Ihre weibliche Berner Kundschaft setze gerne auf Natur, färbe die Haare nicht bis ins hohe Alter, wisse vor allem genau, was sie wolle, sagt Margrit Hofer. «Das ist praktisch für uns.»

Dauerwelle verschwindet

Die Zeiten, wo sich grauhaarige ältere Frauen im Monat einmal eine klassische Dauerwelle machen liessen, sind in der Stadt und auf dem Land vorbei. Als junge Coiffeuse habe sie noch regelmässig Dauerwellen machen müssen, erinnert sich Margrit Hofer. «Heute sind es noch zwei oder drei pro Jahr. Wer das noch machen lässt, ist in der Regel über 80 Jahre alt.»

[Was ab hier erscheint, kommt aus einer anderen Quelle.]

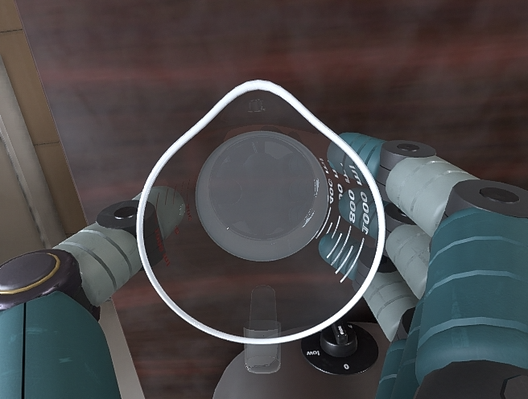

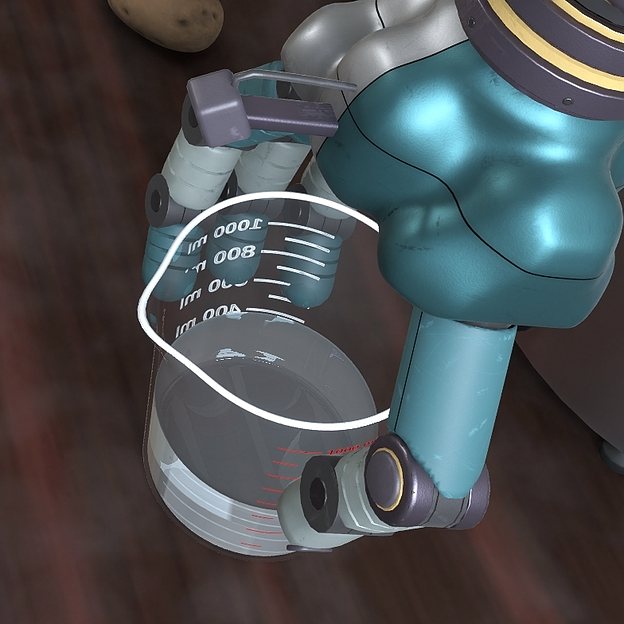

«Wir Coiffeusen schauen die Menschen ganzheitlich an und machen nicht einfach etwas, weil es Mode ist.»Margrit Hofer Bieri

Das Frisurenspek­trum sei breiter geworden. Die Haare werden typengerecht geschnitten und frisiert. «Wir Coiffeusen schauen die Menschen ganzheitlich an und machen nicht einfach etwas, weil es Mode ist.» Die Fotos in den Trendheften gäben einfach eine Idee, könnten dazu inspirieren, was dann angepasst an der Kundin, ausgeführt wird.

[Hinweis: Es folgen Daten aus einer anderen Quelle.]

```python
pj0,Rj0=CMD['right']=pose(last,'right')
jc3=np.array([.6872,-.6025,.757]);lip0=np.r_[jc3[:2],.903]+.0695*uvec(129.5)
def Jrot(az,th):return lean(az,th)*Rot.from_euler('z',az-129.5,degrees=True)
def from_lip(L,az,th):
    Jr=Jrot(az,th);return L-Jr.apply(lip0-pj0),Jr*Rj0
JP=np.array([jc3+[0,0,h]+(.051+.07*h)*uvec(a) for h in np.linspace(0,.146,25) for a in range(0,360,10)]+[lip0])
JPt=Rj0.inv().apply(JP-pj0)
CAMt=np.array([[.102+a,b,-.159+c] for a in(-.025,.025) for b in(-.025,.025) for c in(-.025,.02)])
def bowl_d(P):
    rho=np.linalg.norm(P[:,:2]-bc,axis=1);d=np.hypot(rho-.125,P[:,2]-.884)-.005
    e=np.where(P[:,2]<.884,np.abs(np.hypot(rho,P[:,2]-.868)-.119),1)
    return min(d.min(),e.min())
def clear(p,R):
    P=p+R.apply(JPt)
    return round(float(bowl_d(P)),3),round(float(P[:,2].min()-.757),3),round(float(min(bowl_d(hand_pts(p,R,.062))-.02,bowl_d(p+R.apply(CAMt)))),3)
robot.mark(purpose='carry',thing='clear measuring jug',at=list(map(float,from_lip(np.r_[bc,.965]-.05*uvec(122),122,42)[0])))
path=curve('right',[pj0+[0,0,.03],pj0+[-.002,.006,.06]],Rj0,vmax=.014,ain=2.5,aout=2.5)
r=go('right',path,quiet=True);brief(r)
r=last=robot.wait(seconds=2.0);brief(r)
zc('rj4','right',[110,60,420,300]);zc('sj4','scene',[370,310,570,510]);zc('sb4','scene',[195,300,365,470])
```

Beratung wird auf dem Land grössergeschrieben als in der Stadt. Das heisst, in Trubschachen werden Coiffeuse oder Coiffeur oft um Rat gefragt, um eine neue Idee. «Die Menschen auf dem Land sind offen für Neues und lassen sich auch gerne auf ein Experiment ein», sagt Margrit Hofer.

Das Vertrauen zählt

Dass die Ratschläge der Coiffeuse willkommen sind, zeigt sich am Beispiel von Susanne Stucki. Die Frau aus Schangnau sitzt im Salon Bieri in Trubschachen auf einem Stuhl. Sie lässt sich von Coiffeuse Rita Eichenberger die langen schwarzen Locken kämmen. Sie stört sich am hellen Haaransatz.

Auf dem Land ist Beratung gefragt: Im Salon Bieri in Trubschachen lässt sich Susanne Stucki von Rita Eichenberger die Haare schneiden. Bild: Nicole Philipp

Die Fachfrau rät zu dunkelblonden Mèches, die den Kontrast zwischen dunklem und hellem Haar ausgleichen. Susanne Stucki ist einverstanden und Rita Eichenberger beginnt zu arbeiten – eine typische Situation auf dem Lande. Man kennt und vertraut sich. Das komme allerdings auch in Bern vor, wendet die Chefin ein.

Stühle vom Grossvater

Margrit Hofer ist in Trubschachen aufgewachsen. Sie kennt fast alle Kundinnen und Kunden und weiss, wie sehr das Vertrauen zählt. «Jetzt, wo ich älter bin, schätze ich diese Atmosphäre», sagt sie und führt durch den Salon. Im hinteren Teil ist die Herrenabteilung mit drei alten eng­lischen Coiffeurstühlen. «Die hat noch mein Grossvater gekauft, sie sind mindestens 50 Jahre alt», sagt sie und zeigt auf die Wartestühle an der Wand, denn auf dem Land kommen Männer auch oft unangemeldet zum Coiffeur. Einige lassen sich die Haare nur von Hansueli Bieri schneiden, dem Vater der heutigen Saloninhaber. Er ist 77 und hilft noch immer regelmässig aus.

Jetzt ist auch Susanne Stuckis neue Frisur fertig. In ihren dichten Locken leuchten helle Strähnen. In diesem Fall ist das Klischee der Landfrau mit der «frechen» Frisur erfüllt. Obschon: Solche gibt es durchaus auch in der Stadt. So tief ist der Frisurengraben zwischen Stadt und Land nun auch wieder nicht.